The Great Depression left an indelible mark on the United States for generations. Academics have pondered the causes and resolution in the near 100 years since. While the great stock market crash of 1929 is often seen as a proximate cause, economists very much and rightly point to other factors that prolonged and accentuated the misery in the aftermath of this crash. The stock market crash, itself, did no doubt led to an immediate crisis. But the Smoot-Hawley tariff, the banking crisis, rapid deflation, and the monetary collapse were all part of a multi-factorial house of cards that came tumbling down.
The passage of the Smoot-Hawley tariff and its repercussions is perhaps one of the most discussed and debated events of the Depression era. Some now consider it an easy scapegoat that in no way accounts for the full severity of the events that transpired in the 1930s. However, there is no doubt that the passage of this tariff did not provide the anticipated and desired effects hope for by Senator Reed Smoot and Representative Willis Hawley. That desired effect was to protect American farmers and other producers in the aftermath of World War I and especially in the aftermath of the economic uncertainty produced by the stock market crash of 1929.
In the 1920s, the United States, like the rest of the world, was attempting to return to “normal” in the aftermath of World War I. The Spanish Flu Epidemic added an additional bit of uncertainty to the period, as well. American farmers and manufacturers had responded to the need for additional goods and farm products as life in Europe was disrupted by the war. However, as Europe attempted to regain its footing in the interwar years, American producers would be some of the first to feel a negative effect. These manufacturers and farmers had a sympathetic ear in the Republican Party. When Herbert Hoover was elected, what had first been a limited discussion related to agricultural products expanded to include more than 20,000 separate products with new tariffs. The impact was immediate and severe. Multiple countries, including our dearest allies from the recent war, imposed retaliatory tariffs on goods from the United States. Canada imposed tariffs and at the same time, reduced barriers to trade with the rest of the British Empire.
It became obvious to most almost immediately that the Smoot-Hawley tariffs had been a mistake and a disaster, having the complete opposite effect as had been desired. The tariffs caused the prices of many items to become downright unaffordable to Americans already suffering from a loss of income. However, other factors, such as the ongoing banking crisis and the resulting loss of credit to a wide swath of the population no doubt played a more direct role in Americans’ daily lives. But Smoot-Hawley and its repercussions certainly did not have the desired effect of saving or improving the fortunes of American producers and farmers. The impact was quite the opposite in most circumstances.

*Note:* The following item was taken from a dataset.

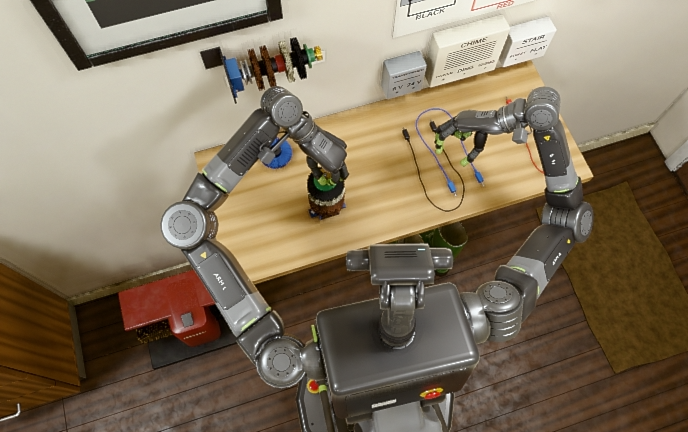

While President Hoover was not convinced of the necessity of all the various components of the bill that ultimately crossed his desk for signature, he faced intense pressure from inside his party to sign Smoot-Hawley into law. Multiple members of his cabinet even promised their resignations. This counterbalanced the equally fierce opposition to his signing the bill given by Henry Ford and other titans of American industry. The stock market reacted immediately and declined further, thus signaling the lack of confidence financial markets had in the tariff to remedy any of the ills caused by the financial collapse. President Roosevelt would go on the use the passage of Smoot-Hawley as one more bit of ammunition in his political campaign against Herbert Hoover in the presidential election of 1932.

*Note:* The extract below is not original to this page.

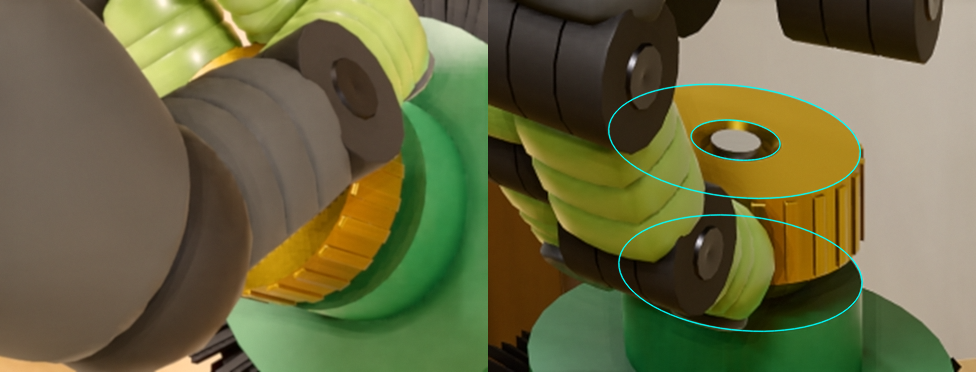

It was obviously an effective strategy. Roosevelt would go on to sign the Reciprocal Tariff Act of 1934 to begin to unwind the results of Smoot-Hawley. This act not only allowed the unwinding of Smoot-Hawley, it also transferred some of the responsibility for the United States trade policy from the congress to the presidency. In the years after its enactment, the Reciprocal Tariff Act allowed the United States to negotiate 32 trade agreements with 27 different countries, thus serving to aid in unwinding some of the ill effects and ill will caused by Smoot-Hawley. The act also ended, for the duration of the 20th century, at least, the tariff policy of the United States that had been in place since the aftermath of the Civil War which saw the United States Congress enact many such protective tariffs. Truly, as some argue, Smoot-Hawley was just business as usual for the legislative branch. It saw tariff policy as one of its rightful tools in manipulating the American economy. Only the poor timing of Smoot-Hawley and the inability of Hoover and those in his party to understand the severity of the economic situation in the aftermath of the 1929 stock market crash would ultimately end this era of American trade policy.
As Smoot-Hawley’s effects were blunted by the RTA, international trade did begin to return. However, as Smoot-Hawley had not been the only cause of the financial pain of the Great Depression, its ending alone would likewise not see a return to prosperity. But the lessons learned from the debacle would impact U.S. trade policy for many years to come.